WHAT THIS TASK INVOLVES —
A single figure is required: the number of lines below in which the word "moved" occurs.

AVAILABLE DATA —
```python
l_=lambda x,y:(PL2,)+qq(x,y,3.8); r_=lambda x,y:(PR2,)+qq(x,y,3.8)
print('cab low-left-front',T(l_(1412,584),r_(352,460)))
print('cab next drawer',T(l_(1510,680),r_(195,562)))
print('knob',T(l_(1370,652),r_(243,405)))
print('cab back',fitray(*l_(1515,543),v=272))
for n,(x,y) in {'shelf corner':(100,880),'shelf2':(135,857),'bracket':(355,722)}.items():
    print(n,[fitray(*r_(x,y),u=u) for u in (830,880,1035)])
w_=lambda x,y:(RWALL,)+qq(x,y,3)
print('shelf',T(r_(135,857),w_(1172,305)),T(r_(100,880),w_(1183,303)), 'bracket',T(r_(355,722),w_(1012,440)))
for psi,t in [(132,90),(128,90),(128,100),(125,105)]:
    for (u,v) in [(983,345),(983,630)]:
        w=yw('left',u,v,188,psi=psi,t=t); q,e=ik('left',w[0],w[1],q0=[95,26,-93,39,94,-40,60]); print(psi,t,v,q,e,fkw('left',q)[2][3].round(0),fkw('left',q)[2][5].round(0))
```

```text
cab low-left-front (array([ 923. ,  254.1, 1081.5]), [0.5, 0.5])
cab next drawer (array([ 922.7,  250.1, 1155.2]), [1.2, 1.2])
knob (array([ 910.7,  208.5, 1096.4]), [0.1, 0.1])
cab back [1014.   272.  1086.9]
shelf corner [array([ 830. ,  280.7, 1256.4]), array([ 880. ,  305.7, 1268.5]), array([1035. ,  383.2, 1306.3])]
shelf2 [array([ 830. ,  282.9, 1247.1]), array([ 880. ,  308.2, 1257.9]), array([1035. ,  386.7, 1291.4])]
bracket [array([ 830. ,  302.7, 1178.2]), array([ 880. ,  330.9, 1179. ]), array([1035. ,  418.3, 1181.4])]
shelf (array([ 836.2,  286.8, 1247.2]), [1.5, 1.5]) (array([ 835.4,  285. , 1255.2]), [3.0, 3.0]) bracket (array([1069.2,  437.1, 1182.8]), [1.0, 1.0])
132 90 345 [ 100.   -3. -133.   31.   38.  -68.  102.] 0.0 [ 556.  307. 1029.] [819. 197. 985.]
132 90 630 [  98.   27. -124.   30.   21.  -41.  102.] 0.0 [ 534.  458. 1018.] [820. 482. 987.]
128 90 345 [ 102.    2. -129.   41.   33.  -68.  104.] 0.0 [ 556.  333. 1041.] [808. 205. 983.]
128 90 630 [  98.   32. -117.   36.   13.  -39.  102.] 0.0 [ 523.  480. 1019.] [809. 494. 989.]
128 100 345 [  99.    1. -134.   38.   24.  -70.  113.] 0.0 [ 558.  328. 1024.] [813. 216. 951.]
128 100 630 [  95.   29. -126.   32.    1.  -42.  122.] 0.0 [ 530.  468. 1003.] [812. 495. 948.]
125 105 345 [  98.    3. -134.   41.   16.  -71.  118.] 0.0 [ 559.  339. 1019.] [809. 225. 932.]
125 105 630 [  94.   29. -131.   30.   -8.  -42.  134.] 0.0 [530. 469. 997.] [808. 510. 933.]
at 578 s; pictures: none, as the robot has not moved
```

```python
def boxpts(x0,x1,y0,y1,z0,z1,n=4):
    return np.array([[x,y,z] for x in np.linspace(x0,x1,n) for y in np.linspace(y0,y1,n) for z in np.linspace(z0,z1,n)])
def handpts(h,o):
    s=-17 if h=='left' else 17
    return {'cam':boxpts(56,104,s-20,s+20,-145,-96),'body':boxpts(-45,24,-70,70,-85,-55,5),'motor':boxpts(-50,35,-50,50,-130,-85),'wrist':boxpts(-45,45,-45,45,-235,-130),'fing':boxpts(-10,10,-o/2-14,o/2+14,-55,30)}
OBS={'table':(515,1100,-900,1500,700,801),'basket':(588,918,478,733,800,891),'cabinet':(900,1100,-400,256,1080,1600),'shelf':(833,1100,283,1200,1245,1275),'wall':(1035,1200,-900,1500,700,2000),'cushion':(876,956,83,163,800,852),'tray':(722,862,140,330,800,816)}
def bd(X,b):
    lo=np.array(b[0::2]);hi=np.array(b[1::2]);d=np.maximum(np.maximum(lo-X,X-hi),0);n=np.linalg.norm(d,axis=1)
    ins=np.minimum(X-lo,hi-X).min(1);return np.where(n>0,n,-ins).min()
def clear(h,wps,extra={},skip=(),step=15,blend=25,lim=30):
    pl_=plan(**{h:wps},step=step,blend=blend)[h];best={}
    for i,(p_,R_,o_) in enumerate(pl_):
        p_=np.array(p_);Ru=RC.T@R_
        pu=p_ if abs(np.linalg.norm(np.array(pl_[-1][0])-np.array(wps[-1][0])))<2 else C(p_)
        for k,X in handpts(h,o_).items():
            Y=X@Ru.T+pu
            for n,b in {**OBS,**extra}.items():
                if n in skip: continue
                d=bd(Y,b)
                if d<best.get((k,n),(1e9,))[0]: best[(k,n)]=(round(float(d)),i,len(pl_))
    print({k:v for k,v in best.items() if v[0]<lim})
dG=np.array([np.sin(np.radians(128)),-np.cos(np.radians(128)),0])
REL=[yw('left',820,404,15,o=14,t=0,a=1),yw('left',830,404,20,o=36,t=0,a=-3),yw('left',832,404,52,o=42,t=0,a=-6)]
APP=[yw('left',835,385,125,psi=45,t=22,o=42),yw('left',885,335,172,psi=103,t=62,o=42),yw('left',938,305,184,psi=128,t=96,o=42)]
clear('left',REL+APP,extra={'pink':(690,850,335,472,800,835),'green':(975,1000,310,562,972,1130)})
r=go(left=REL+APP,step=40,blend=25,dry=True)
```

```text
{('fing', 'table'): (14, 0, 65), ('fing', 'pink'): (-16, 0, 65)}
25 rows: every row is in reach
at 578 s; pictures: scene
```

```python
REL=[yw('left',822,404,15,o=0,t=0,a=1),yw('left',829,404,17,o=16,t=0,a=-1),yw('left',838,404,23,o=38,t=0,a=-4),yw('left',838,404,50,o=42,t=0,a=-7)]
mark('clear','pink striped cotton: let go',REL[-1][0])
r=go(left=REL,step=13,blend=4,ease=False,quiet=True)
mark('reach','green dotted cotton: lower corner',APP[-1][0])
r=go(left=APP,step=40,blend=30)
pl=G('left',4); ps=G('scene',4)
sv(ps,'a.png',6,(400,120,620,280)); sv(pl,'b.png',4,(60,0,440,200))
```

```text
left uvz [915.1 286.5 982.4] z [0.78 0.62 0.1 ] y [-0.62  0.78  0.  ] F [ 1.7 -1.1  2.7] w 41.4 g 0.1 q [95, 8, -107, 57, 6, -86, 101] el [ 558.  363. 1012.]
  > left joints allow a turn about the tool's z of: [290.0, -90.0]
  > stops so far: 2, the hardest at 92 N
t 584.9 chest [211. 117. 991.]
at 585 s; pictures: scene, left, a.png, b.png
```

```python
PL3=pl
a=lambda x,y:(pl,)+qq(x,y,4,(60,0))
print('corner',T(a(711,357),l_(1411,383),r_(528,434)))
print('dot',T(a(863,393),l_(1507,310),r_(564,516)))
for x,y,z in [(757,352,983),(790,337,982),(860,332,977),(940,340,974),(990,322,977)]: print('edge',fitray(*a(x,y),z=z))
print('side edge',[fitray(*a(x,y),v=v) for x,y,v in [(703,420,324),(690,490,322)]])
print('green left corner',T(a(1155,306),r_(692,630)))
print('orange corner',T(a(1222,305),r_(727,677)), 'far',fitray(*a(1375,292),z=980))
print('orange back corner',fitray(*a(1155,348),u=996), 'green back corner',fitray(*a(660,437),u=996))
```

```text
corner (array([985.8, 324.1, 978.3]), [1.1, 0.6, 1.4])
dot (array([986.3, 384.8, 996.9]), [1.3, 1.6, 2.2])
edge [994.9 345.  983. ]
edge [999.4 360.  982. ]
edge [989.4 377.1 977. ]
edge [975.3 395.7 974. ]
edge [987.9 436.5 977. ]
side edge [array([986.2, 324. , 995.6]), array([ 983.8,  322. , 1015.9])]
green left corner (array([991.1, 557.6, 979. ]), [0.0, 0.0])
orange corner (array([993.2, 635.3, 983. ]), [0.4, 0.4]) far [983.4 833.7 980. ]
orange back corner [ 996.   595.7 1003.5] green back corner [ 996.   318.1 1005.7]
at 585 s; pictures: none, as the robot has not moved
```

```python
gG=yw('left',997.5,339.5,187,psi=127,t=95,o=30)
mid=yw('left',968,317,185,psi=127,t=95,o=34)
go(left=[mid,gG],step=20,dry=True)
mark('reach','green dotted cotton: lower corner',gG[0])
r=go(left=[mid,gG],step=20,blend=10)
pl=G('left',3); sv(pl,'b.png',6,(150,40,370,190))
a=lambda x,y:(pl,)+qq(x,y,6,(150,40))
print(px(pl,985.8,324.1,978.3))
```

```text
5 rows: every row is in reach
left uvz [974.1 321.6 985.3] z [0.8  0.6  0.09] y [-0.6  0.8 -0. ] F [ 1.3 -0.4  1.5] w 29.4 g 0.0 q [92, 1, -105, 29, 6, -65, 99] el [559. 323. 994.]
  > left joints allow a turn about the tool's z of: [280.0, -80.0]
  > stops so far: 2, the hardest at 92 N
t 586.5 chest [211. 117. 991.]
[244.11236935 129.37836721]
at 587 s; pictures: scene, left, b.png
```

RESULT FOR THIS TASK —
2